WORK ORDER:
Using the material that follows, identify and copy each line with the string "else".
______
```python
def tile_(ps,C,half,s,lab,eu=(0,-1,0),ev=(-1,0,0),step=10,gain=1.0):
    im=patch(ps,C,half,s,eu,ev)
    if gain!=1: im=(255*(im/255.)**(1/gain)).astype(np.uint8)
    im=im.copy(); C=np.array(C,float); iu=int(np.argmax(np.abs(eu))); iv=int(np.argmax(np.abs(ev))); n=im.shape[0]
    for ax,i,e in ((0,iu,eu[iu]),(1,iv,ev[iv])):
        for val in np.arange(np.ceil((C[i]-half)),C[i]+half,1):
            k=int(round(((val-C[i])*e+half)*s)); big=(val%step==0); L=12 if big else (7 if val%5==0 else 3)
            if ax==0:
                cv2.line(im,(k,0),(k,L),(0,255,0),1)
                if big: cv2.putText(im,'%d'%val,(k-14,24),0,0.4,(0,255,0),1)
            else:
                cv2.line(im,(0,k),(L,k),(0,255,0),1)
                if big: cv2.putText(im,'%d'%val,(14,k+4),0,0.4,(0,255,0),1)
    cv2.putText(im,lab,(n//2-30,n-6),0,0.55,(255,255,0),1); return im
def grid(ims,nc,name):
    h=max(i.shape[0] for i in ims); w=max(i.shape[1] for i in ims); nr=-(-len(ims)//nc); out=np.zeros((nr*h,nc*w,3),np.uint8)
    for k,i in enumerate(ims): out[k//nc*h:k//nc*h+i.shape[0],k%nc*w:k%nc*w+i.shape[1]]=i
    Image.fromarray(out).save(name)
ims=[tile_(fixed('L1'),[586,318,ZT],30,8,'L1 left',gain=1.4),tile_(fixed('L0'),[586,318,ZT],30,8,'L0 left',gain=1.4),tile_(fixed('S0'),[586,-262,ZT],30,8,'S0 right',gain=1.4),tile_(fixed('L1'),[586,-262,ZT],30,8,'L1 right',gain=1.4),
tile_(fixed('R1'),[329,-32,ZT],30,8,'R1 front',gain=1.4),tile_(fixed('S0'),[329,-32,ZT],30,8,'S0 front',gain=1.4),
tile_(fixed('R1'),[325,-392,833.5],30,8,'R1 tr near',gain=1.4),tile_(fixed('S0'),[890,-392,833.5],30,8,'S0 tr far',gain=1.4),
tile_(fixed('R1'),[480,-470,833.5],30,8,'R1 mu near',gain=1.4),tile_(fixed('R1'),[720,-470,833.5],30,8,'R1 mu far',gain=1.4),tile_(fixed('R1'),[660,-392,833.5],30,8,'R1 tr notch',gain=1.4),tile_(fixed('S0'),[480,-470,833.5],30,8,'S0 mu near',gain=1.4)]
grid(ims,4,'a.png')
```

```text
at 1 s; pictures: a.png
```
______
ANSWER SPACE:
            k=int(round(((val-C[i])*e+half)*s)); big=(val%step==0); L=12 if big else (7 if val%5==0 else 3)
            else:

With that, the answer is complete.